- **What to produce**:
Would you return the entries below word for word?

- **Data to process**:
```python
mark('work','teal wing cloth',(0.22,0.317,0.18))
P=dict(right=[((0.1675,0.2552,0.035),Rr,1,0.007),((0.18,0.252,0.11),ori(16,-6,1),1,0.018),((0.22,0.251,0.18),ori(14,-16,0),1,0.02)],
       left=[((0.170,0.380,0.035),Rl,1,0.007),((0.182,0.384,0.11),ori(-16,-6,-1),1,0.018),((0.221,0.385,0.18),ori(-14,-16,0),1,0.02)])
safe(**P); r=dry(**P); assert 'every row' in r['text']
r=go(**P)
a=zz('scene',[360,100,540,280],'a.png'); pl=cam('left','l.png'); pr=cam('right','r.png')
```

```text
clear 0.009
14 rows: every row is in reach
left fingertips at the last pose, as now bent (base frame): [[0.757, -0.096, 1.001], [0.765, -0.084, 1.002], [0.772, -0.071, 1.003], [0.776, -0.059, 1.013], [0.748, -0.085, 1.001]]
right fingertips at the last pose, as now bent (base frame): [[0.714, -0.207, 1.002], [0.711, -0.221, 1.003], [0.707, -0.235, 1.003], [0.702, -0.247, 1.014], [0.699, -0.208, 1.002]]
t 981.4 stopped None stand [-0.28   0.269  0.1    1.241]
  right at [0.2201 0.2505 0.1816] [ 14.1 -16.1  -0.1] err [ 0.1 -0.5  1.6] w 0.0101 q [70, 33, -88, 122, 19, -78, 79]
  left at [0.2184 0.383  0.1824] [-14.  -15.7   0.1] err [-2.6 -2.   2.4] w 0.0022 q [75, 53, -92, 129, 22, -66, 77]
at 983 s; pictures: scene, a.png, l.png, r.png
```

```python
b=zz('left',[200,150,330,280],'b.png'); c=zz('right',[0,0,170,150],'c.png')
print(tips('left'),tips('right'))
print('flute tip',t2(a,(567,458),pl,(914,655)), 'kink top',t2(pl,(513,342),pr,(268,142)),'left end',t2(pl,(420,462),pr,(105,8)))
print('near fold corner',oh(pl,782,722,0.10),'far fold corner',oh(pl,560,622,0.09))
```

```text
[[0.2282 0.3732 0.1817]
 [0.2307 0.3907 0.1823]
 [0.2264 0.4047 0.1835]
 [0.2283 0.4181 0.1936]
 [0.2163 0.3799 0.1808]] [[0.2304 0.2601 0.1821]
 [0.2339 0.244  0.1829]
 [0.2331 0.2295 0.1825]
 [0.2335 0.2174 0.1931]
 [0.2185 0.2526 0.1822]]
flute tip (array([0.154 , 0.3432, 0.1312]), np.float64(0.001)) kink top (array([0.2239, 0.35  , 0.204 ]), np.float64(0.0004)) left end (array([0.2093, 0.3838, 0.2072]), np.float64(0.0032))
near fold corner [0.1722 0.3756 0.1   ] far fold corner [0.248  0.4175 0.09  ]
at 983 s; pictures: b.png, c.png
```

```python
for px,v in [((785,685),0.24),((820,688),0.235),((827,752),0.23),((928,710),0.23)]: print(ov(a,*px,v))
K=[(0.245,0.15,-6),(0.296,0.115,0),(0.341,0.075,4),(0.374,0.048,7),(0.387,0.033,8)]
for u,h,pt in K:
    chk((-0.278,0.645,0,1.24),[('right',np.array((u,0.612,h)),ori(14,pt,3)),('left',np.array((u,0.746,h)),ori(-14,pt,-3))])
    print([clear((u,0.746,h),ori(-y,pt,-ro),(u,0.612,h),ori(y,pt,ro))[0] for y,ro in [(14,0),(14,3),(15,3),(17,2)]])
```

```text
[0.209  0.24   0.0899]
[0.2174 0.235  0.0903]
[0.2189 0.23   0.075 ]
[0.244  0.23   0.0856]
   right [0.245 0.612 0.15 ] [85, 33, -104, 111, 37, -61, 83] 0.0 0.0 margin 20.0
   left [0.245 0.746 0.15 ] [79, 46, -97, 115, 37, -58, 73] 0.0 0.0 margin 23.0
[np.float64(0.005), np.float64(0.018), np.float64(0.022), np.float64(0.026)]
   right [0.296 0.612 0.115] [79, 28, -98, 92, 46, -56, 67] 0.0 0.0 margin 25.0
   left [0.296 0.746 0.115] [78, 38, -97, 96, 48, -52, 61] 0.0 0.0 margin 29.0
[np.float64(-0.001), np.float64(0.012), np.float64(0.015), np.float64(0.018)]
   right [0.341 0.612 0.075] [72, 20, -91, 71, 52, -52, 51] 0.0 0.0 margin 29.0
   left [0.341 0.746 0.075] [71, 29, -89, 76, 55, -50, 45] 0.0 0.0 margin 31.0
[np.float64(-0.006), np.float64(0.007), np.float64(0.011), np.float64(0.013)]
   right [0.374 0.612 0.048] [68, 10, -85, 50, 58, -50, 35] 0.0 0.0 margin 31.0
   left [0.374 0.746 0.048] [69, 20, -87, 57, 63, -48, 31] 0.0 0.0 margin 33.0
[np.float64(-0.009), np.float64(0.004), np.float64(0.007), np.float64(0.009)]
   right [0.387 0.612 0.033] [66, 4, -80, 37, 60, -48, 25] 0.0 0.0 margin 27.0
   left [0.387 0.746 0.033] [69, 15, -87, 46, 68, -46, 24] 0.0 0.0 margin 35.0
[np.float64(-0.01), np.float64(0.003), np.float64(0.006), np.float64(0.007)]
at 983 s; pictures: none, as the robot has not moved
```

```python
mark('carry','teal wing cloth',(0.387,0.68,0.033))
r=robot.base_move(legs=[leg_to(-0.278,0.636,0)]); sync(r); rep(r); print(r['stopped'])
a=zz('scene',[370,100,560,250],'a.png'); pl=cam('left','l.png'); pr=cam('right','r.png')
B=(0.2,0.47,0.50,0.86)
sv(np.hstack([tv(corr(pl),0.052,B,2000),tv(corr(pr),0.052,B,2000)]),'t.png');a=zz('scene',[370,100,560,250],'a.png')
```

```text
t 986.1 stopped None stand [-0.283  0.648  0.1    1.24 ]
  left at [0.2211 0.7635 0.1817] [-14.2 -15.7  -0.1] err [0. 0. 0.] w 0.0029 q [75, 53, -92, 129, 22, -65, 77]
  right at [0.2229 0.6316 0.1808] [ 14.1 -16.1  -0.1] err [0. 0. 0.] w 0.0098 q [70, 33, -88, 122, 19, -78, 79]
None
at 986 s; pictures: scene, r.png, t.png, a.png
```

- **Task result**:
```python
mark('work','teal wing cloth',(0.22,0.317,0.18))
P=dict(right=[((0.1675,0.2552,0.035),Rr,1,0.007),((0.18,0.252,0.11),ori(16,-6,1),1,0.018),((0.22,0.251,0.18),ori(14,-16,0),1,0.02)],
       left=[((0.170,0.380,0.035),Rl,1,0.007),((0.182,0.384,0.11),ori(-16,-6,-1),1,0.018),((0.221,0.385,0.18),ori(-14,-16,0),1,0.02)])
safe(**P); r=dry(**P); assert 'every row' in r['text']
r=go(**P)
a=zz('scene',[360,100,540,280],'a.png'); pl=cam('left','l.png'); pr=cam('right','r.png')
```

```text
clear 0.009
14 rows: every row is in reach
left fingertips at the last pose, as now bent (base frame): [[0.757, -0.096, 1.001], [0.765, -0.084, 1.002], [0.772, -0.071, 1.003], [0.776, -0.059, 1.013], [0.748, -0.085, 1.001]]
right fingertips at the last pose, as now bent (base frame): [[0.714, -0.207, 1.002], [0.711, -0.221, 1.003], [0.707, -0.235, 1.003], [0.702, -0.247, 1.014], [0.699, -0.208, 1.002]]
t 981.4 stopped None stand [-0.28   0.269  0.1    1.241]
  right at [0.2201 0.2505 0.1816] [ 14.1 -16.1  -0.1] err [ 0.1 -0.5  1.6] w 0.0101 q [70, 33, -88, 122, 19, -78, 79]
  left at [0.2184 0.383  0.1824] [-14.  -15.7   0.1] err [-2.6 -2.   2.4] w 0.0022 q [75, 53, -92, 129, 22, -66, 77]
at 983 s; pictures: scene, a.png, l.png, r.png
```

```python
b=zz('left',[200,150,330,280],'b.png'); c=zz('right',[0,0,170,150],'c.png')
print(tips('left'),tips('right'))
print('flute tip',t2(a,(567,458),pl,(914,655)), 'kink top',t2(pl,(513,342),pr,(268,142)),'left end',t2(pl,(420,462),pr,(105,8)))
print('near fold corner',oh(pl,782,722,0.10),'far fold corner',oh(pl,560,622,0.09))
```

```text
[[0.2282 0.3732 0.1817]
 [0.2307 0.3907 0.1823]
 [0.2264 0.4047 0.1835]
 [0.2283 0.4181 0.1936]
 [0.2163 0.3799 0.1808]] [[0.2304 0.2601 0.1821]
 [0.2339 0.244  0.1829]
 [0.2331 0.2295 0.1825]
 [0.2335 0.2174 0.1931]
 [0.2185 0.2526 0.1822]]
flute tip (array([0.154 , 0.3432, 0.1312]), np.float64(0.001)) kink top (array([0.2239, 0.35  , 0.204 ]), np.float64(0.0004)) left end (array([0.2093, 0.3838, 0.2072]), np.float64(0.0032))
near fold corner [0.1722 0.3756 0.1   ] far fold corner [0.248  0.4175 0.09  ]
at 983 s; pictures: b.png, c.png
```

```python
for px,v in [((785,685),0.24),((820,688),0.235),((827,752),0.23),((928,710),0.23)]: print(ov(a,*px,v))
K=[(0.245,0.15,-6),(0.296,0.115,0),(0.341,0.075,4),(0.374,0.048,7),(0.387,0.033,8)]
for u,h,pt in K:
    chk((-0.278,0.645,0,1.24),[('right',np.array((u,0.612,h)),ori(14,pt,3)),('left',np.array((u,0.746,h)),ori(-14,pt,-3))])
    print([clear((u,0.746,h),ori(-y,pt,-ro),(u,0.612,h),ori(y,pt,ro))[0] for y,ro in [(14,0),(14,3),(15,3),(17,2)]])
```

```text
[0.209  0.24   0.0899]
[0.2174 0.235  0.0903]
[0.2189 0.23   0.075 ]
[0.244  0.23   0.0856]
   right [0.245 0.612 0.15 ] [85, 33, -104, 111, 37, -61, 83] 0.0 0.0 margin 20.0
   left [0.245 0.746 0.15 ] [79, 46, -97, 115, 37, -58, 73] 0.0 0.0 margin 23.0
[np.float64(0.005), np.float64(0.018), np.float64(0.022), np.float64(0.026)]
   right [0.296 0.612 0.115] [79, 28, -98, 92, 46, -56, 67] 0.0 0.0 margin 25.0
   left [0.296 0.746 0.115] [78, 38, -97, 96, 48, -52, 61] 0.0 0.0 margin 29.0
[np.float64(-0.001), np.float64(0.012), np.float64(0.015), np.float64(0.018)]
   right [0.341 0.612 0.075] [72, 20, -91, 71, 52, -52, 51] 0.0 0.0 margin 29.0
   left [0.341 0.746 0.075] [71, 29, -89, 76, 55, -50, 45] 0.0 0.0 margin 31.0
[np.float64(-0.006), np.float64(0.007), np.float64(0.011), np.float64(0.013)]
   right [0.374 0.612 0.048] [68, 10, -85, 50, 58, -50, 35] 0.0 0.0 margin 31.0
   left [0.374 0.746 0.048] [69, 20, -87, 57, 63, -48, 31] 0.0 0.0 margin 33.0
[np.float64(-0.009), np.float64(0.004), np.float64(0.007), np.float64(0.009)]
   right [0.387 0.612 0.033] [66, 4, -80, 37, 60, -48, 25] 0.0 0.0 margin 27.0
   left [0.387 0.746 0.033] [69, 15, -87, 46, 68, -46, 24] 0.0 0.0 margin 35.0
[np.float64(-0.01), np.float64(0.003), np.float64(0.006), np.float64(0.007)]
at 983 s; pictures: none, as the robot has not moved
```

```python
mark('carry','teal wing cloth',(0.387,0.68,0.033))
r=robot.base_move(legs=[leg_to(-0.278,0.636,0)]); sync(r); rep(r); print(r['stopped'])
a=zz('scene',[370,100,560,250],'a.png'); pl=cam('left','l.png'); pr=cam('right','r.png')
B=(0.2,0.47,0.50,0.86)
sv(np.hstack([tv(corr(pl),0.052,B,2000),tv(corr(pr),0.052,B,2000)]),'t.png');a=zz('scene',[370,100,560,250],'a.png')
```

```text
t 986.1 stopped None stand [-0.283  0.648  0.1    1.24 ]
  left at [0.2211 0.7635 0.1817] [-14.2 -15.7  -0.1] err [0. 0. 0.] w 0.0029 q [75, 53, -92, 129, 22, -65, 77]
  right at [0.2229 0.6316 0.1808] [ 14.1 -16.1  -0.1] err [0. 0. 0.] w 0.0098 q [70, 33, -88, 122, 19, -78, 79]
None
at 986 s; pictures: scene, r.png, t.png, a.png
```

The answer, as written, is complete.